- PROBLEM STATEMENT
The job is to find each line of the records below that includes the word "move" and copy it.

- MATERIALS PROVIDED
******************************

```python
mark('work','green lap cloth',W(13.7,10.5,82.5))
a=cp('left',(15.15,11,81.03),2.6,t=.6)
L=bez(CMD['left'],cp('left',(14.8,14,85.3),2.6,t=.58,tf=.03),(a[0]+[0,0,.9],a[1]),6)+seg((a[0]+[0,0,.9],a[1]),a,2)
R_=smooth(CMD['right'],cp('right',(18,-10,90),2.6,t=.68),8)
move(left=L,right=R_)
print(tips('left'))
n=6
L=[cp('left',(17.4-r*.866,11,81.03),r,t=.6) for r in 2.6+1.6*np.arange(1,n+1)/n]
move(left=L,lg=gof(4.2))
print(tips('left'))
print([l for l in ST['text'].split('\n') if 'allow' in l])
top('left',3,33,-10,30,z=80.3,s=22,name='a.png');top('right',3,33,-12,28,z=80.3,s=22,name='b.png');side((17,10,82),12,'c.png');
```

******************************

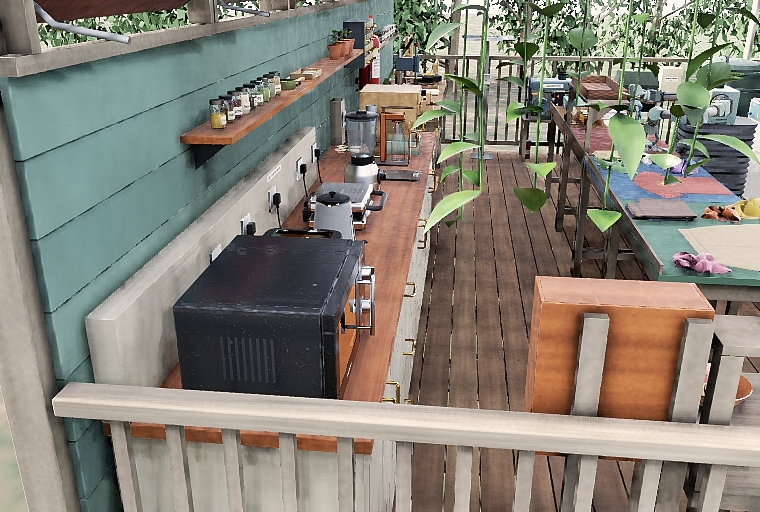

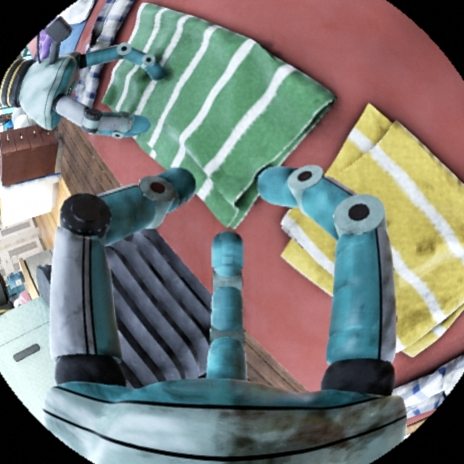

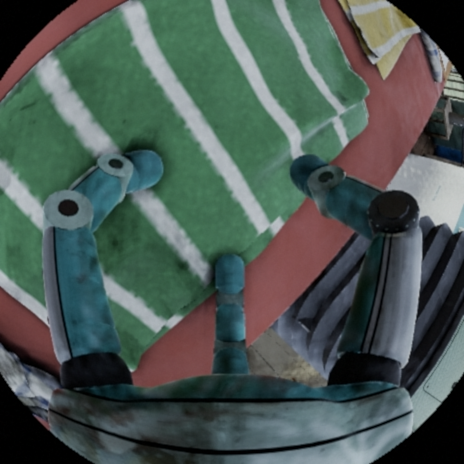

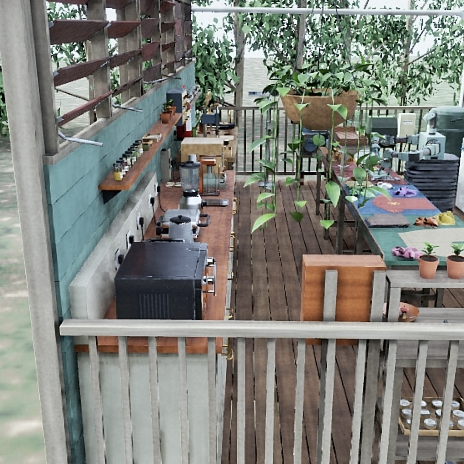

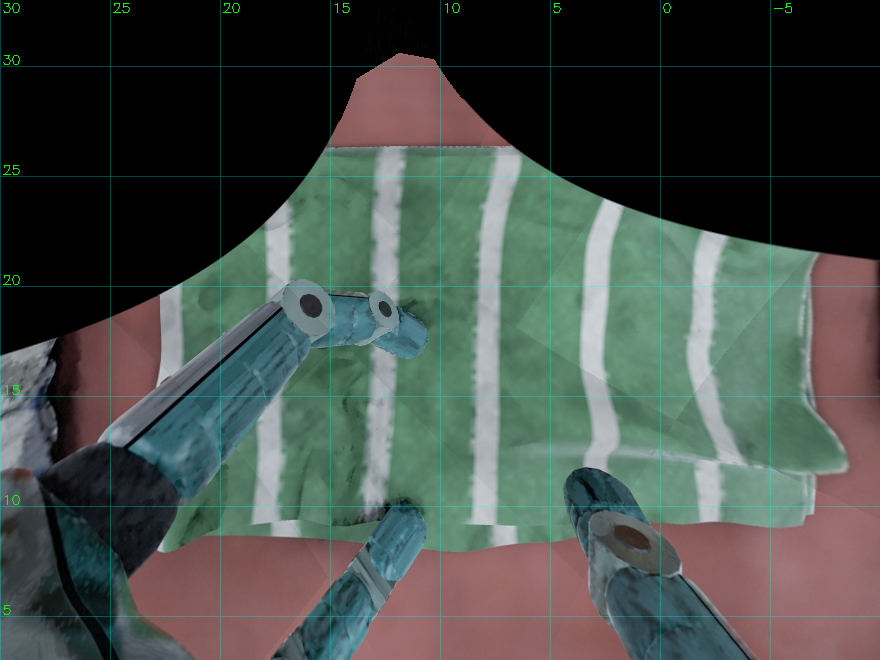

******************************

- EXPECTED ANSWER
move(left=L,right=R_)
move(left=L,lg=gof(4.2))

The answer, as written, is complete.